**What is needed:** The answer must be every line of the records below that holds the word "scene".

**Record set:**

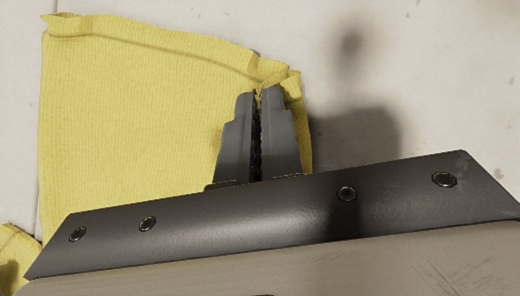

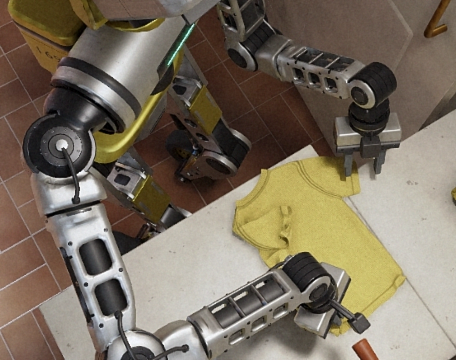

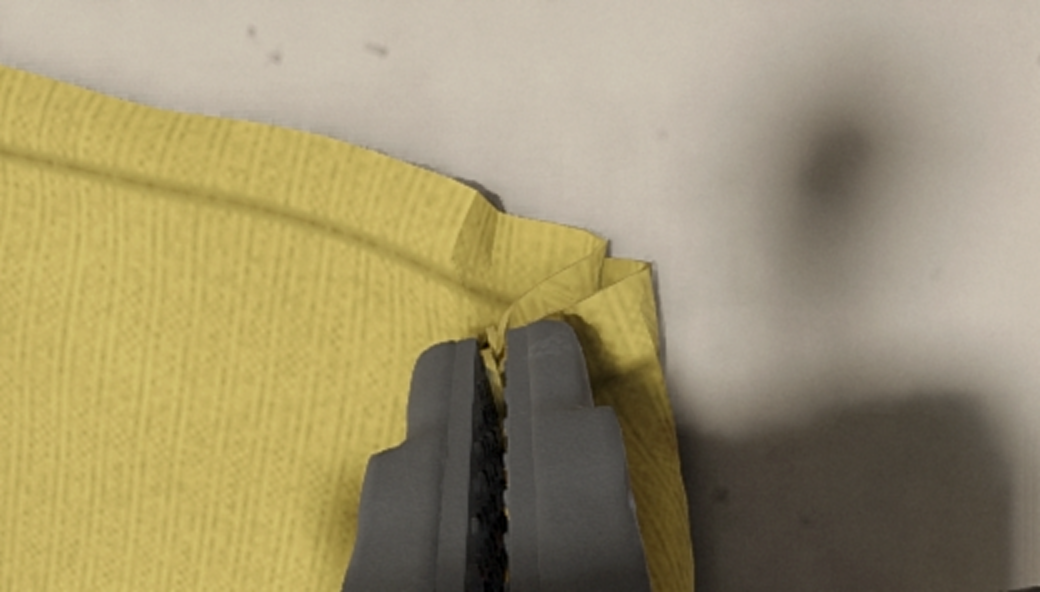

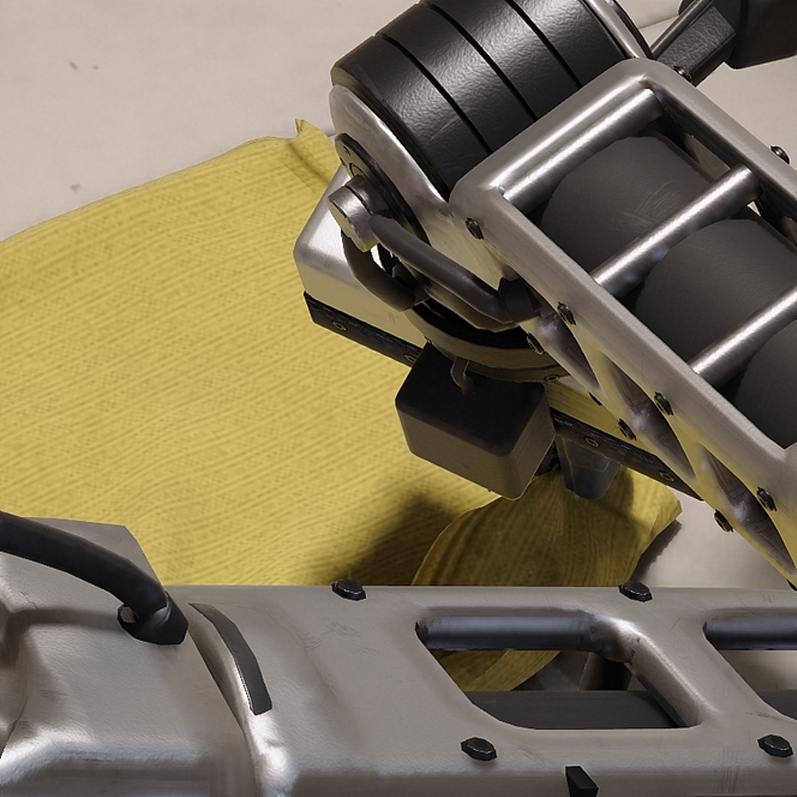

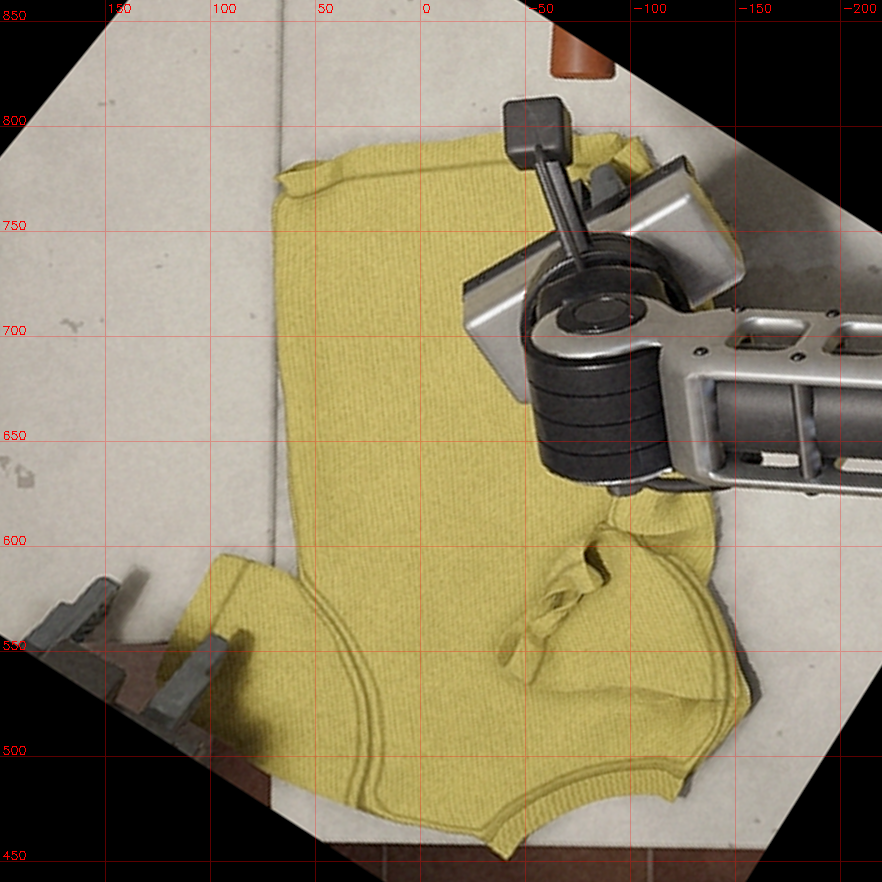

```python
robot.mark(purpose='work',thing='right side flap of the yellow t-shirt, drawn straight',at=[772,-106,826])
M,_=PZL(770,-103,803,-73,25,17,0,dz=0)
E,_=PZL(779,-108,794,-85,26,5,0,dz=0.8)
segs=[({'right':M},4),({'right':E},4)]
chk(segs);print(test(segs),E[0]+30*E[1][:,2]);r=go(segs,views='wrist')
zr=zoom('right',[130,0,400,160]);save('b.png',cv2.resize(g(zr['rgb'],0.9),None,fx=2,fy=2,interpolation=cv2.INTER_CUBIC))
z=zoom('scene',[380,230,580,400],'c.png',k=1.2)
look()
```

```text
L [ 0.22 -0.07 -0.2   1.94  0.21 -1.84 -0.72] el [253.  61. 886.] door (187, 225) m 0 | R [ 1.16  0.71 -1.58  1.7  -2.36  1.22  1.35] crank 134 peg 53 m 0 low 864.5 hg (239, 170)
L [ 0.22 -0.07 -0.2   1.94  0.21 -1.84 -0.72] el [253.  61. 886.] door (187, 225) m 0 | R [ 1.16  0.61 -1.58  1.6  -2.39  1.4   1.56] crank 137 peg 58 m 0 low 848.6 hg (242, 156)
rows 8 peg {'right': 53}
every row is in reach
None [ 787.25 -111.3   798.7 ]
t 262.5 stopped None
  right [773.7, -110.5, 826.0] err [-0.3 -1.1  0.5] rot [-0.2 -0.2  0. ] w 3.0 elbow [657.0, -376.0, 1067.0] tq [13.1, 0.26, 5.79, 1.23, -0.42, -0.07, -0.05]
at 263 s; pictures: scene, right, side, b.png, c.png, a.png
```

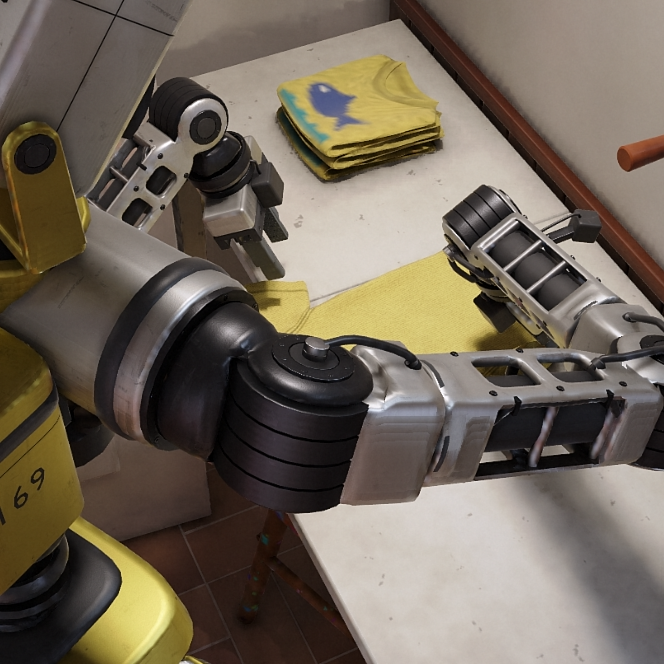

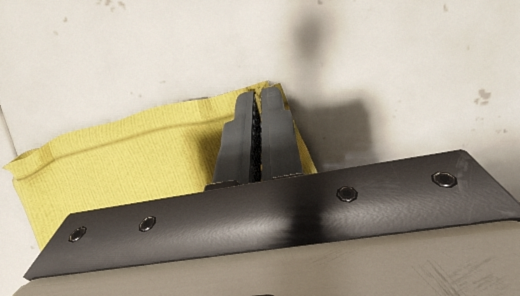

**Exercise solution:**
z=zoom('scene',[380,230,580,400],'c.png',k=1.2)
at 263 s; pictures: scene, right, side, b.png, c.png, a.png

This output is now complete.